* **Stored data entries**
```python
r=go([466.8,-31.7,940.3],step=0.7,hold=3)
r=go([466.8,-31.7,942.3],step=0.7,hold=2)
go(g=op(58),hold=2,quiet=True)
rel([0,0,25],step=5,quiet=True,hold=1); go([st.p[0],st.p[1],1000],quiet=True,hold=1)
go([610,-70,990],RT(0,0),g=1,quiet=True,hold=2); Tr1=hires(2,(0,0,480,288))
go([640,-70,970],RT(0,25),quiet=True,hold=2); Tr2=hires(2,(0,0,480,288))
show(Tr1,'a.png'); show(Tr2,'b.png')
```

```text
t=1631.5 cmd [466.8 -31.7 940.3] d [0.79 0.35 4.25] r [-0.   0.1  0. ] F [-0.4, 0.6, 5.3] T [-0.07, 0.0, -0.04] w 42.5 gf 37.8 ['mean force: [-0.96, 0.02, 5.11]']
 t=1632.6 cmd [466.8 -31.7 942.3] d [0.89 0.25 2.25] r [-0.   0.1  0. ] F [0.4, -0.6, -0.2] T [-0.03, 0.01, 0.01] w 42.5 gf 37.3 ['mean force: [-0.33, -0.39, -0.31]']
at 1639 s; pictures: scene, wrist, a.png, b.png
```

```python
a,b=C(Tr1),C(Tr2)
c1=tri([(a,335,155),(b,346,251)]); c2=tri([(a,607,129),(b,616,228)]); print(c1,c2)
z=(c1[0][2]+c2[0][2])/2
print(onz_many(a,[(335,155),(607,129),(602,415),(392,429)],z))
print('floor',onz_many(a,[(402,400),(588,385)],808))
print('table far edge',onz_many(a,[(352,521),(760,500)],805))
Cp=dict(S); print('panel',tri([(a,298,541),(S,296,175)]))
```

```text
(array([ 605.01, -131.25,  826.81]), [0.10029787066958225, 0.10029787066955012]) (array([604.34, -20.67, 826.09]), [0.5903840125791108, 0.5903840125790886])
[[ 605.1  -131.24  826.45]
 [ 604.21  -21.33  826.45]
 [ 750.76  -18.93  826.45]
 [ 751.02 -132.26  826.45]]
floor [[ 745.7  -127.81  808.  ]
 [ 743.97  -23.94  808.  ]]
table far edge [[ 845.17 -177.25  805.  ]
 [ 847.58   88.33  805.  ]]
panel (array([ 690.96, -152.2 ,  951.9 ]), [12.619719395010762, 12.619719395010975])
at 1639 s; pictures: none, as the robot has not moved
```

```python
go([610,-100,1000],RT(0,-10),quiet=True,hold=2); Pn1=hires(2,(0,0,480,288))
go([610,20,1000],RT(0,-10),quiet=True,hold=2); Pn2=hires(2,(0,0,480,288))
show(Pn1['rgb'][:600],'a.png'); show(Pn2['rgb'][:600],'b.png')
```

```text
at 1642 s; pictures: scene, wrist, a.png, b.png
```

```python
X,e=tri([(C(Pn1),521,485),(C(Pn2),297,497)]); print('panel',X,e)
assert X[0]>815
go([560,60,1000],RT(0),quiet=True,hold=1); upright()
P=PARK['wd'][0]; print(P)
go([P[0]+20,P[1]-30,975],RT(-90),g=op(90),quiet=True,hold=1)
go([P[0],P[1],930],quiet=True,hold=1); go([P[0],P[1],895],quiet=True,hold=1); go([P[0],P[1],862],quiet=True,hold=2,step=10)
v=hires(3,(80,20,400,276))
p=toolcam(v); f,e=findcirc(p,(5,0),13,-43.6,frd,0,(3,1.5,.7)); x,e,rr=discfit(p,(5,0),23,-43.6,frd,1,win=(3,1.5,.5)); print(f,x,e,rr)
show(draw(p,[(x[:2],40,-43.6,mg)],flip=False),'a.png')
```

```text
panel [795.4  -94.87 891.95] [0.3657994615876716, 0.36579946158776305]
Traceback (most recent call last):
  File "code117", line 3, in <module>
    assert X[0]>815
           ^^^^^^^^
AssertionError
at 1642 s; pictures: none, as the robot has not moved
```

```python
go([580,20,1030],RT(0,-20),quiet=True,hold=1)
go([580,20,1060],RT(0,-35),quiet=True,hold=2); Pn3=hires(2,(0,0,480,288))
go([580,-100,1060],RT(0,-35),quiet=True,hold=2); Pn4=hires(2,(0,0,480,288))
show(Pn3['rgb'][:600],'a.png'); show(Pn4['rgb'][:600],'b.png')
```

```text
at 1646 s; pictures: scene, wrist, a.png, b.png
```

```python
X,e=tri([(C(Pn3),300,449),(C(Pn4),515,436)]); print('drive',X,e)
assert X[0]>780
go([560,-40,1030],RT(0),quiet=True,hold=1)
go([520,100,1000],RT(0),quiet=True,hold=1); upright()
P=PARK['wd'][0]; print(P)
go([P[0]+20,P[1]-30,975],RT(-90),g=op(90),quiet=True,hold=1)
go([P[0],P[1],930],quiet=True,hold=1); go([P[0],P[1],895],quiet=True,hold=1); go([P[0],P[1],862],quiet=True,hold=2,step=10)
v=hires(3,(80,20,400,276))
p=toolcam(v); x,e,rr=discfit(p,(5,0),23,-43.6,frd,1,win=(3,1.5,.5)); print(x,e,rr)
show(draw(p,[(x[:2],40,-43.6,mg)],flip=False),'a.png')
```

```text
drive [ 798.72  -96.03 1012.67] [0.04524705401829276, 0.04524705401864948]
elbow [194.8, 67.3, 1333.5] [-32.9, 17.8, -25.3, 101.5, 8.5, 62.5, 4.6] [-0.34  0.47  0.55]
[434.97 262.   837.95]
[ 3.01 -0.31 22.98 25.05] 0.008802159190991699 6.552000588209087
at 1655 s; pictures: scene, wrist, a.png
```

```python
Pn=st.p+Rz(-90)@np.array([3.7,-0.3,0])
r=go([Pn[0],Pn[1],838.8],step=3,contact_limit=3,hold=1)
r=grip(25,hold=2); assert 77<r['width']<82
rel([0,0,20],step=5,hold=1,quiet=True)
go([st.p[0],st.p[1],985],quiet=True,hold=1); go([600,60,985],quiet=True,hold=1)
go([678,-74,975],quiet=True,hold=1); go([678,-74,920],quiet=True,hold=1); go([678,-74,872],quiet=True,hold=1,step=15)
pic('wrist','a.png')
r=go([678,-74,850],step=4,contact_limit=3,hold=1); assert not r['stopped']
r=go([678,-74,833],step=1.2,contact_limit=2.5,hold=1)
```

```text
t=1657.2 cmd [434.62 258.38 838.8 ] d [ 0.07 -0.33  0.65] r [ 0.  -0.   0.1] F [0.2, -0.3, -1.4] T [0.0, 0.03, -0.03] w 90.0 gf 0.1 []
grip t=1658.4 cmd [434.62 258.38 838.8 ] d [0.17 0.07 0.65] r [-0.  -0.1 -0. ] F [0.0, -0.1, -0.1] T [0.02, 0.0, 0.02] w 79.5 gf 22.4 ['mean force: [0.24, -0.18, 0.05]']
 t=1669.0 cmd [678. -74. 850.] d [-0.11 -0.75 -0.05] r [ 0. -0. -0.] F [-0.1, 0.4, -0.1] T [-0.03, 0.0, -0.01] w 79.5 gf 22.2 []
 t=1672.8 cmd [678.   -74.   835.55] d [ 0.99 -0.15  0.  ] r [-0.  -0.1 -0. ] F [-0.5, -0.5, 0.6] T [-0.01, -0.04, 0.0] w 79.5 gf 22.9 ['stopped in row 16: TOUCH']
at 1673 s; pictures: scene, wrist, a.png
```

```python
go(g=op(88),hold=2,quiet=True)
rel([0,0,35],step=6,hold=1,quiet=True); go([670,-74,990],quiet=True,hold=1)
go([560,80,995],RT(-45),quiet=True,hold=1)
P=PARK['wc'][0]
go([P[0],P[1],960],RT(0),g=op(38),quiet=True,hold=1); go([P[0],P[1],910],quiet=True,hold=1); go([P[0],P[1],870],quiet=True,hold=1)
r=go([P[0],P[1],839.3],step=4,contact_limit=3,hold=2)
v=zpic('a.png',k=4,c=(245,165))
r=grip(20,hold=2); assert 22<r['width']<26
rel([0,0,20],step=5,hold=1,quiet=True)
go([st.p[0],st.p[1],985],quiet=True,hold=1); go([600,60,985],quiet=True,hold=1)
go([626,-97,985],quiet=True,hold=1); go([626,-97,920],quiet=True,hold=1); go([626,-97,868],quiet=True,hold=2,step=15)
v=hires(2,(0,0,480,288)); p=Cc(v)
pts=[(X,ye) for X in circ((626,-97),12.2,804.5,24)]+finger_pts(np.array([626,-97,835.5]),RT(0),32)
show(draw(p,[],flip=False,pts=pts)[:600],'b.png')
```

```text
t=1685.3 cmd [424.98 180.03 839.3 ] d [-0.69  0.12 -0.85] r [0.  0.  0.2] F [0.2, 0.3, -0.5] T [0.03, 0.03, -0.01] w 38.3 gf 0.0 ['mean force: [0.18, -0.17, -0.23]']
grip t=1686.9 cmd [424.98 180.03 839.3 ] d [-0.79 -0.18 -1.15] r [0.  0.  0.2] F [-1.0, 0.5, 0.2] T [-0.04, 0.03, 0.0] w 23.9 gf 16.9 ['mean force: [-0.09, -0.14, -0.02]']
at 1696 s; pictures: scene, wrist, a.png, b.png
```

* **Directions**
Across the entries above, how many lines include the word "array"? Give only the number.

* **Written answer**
4